Letalidade policial em SP piora de novo e retoma patamar de 2024

    Em março, 71 pessoas foram mortas pelas polícias no estado, número acima da média mensal do ano passado, o de maior letalidade na gestão Tarcísio. Mortes concentram-se em determinadas regiões e grupos da população, diz especialista

    Número de mortes teve breve recuo na virada do ano, após pressão da opinião pública sobre Tarcísio e o chefe da SSP-SP, Guilherme Derrite, mas voltou a aumentar | Foto: Daniel Arroyo/Ponte Jornalismo

    A letalidade policial no estado de São Paulo piorou em março pelo segundo mês consecutivo e voltou ao patamar de 2024 — o pior ano do governo de Tarcísio de Freitas (Republicanos) neste quesito.
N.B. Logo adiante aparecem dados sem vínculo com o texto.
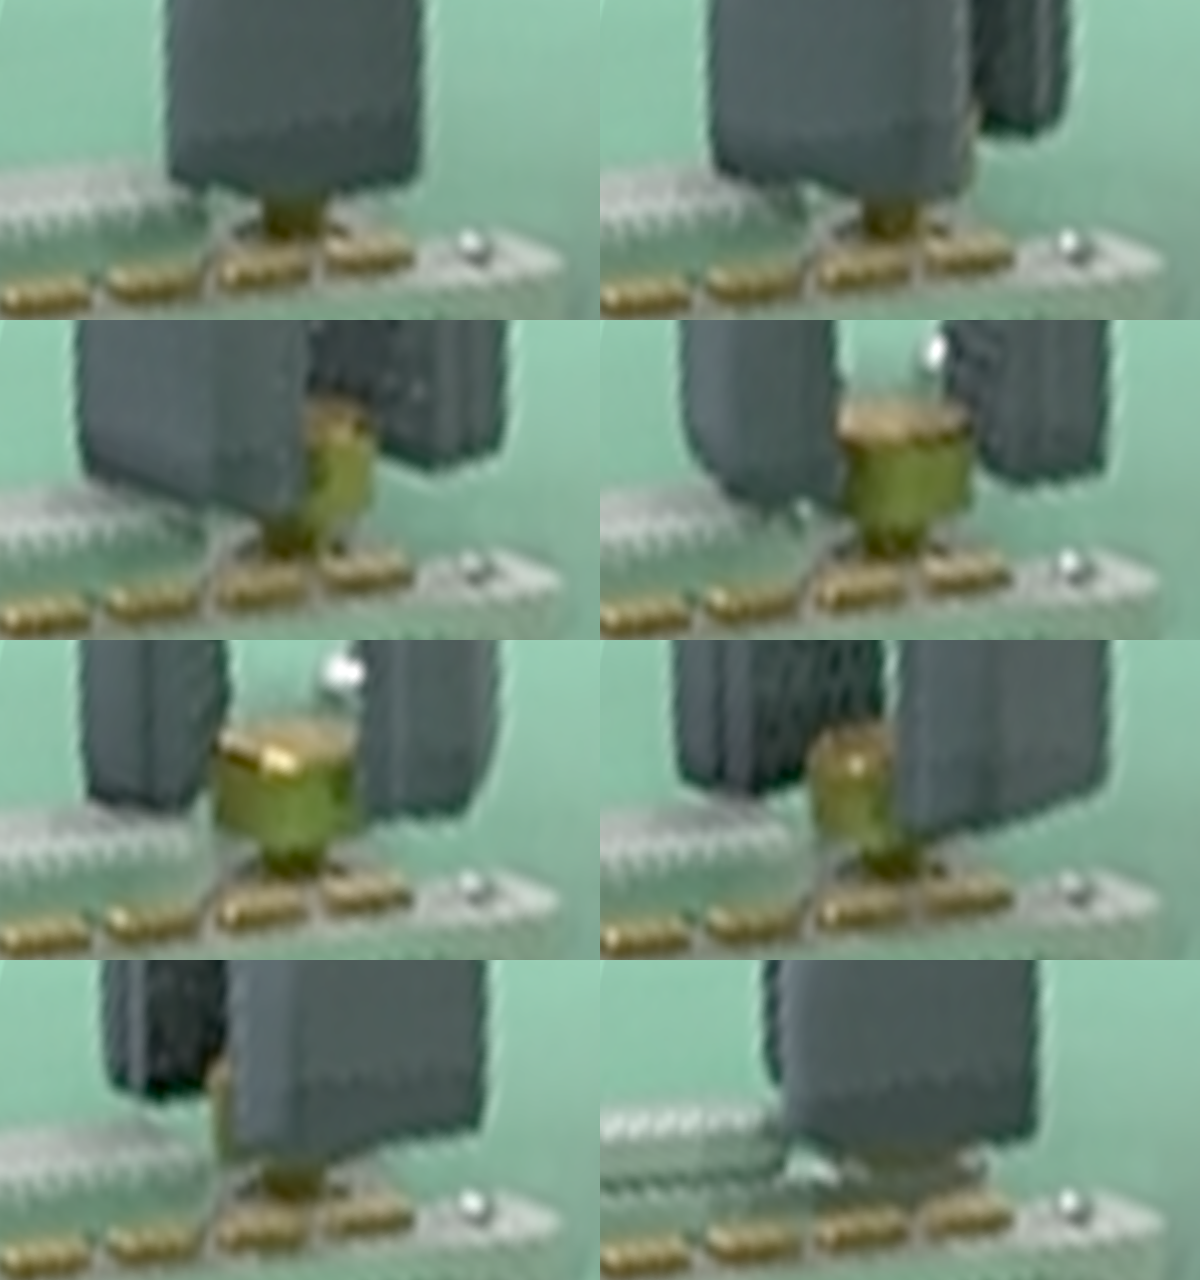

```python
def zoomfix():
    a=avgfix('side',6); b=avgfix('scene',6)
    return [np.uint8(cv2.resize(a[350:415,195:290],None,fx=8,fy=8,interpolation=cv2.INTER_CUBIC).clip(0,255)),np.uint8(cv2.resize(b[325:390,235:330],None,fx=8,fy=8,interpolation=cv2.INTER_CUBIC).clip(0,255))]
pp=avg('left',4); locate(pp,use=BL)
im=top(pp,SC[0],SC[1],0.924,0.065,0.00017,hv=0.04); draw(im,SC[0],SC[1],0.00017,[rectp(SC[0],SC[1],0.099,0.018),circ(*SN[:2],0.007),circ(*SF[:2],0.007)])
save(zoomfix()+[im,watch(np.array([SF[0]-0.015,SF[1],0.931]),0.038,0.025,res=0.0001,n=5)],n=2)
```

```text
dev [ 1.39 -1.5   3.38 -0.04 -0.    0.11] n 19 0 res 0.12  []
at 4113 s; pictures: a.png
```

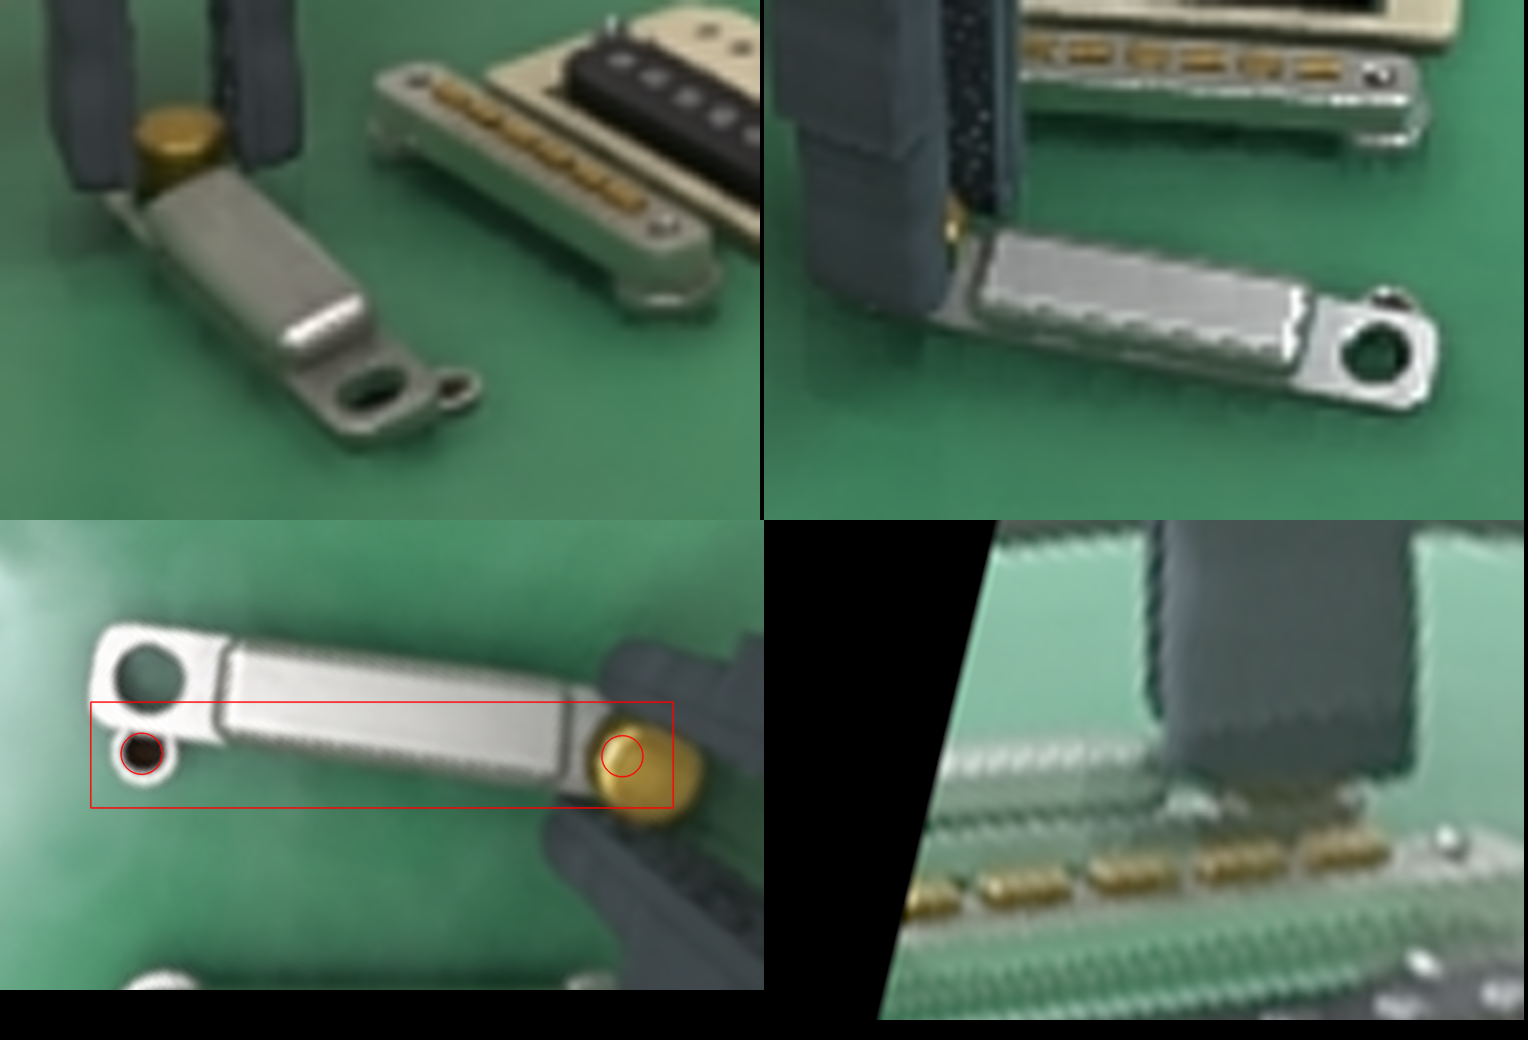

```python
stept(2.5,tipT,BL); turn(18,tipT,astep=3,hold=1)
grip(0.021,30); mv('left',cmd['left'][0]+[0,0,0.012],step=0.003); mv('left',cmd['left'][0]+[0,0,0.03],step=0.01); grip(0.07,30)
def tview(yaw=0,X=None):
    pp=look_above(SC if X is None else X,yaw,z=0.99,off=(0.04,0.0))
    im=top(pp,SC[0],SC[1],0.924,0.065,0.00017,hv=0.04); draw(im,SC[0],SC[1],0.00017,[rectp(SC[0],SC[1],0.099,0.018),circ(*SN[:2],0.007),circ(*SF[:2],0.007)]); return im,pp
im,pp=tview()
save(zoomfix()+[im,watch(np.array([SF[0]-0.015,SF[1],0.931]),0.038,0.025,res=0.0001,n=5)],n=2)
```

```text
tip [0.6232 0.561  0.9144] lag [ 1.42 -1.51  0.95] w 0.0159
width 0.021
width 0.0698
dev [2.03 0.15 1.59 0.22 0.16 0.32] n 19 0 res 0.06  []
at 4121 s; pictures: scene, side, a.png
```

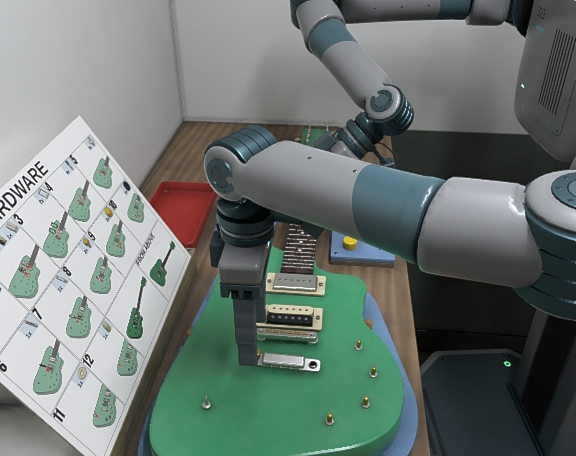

No mês, 71 pessoas foram mortas pelas polícias paulistas, quantidade 31% maior que a de fevereiro. Os números são da Secretaria da Segurança Pública paulista (SSP-SP), divulgados na última quarta-feira (30/4). O estado havia tido 38 mortes decorrentes de intervenção policial em janeiro deste ano e outras 54 em fevereiro — números abaixo da média mensal de 2024, de quase 68 óbitos pelas polícias.

    A maior parte das mortes em março deste ano foi cometida por policiais em serviço (60), quando há um maior controle das atividades deles. As ocorrências estiveram divididas entre 31 cidades: São Paulo foi a que teve mais óbitos, com 19 registros, seguida por Guarulhos, na região metropolitana, com cinco.

    Leia mais: SP tem em 2024 maior alta de letalidade policial em uma década

    A Ponte mostrou que três das mortes registradas em Guarulhos se deram em uma mesma ocorrência, em 18 de março: na ocasião, jovens com idades de 18, 20 e 27 anos foram mortos durante uma perseguição da Polícia Militar paulista (PM-SP). A corporação alegou ter ocorrido confronto, enquanto familiares das vítimas disseram que elas já estavam rendidas quando alvejadas — ou seja, teriam sido executadas.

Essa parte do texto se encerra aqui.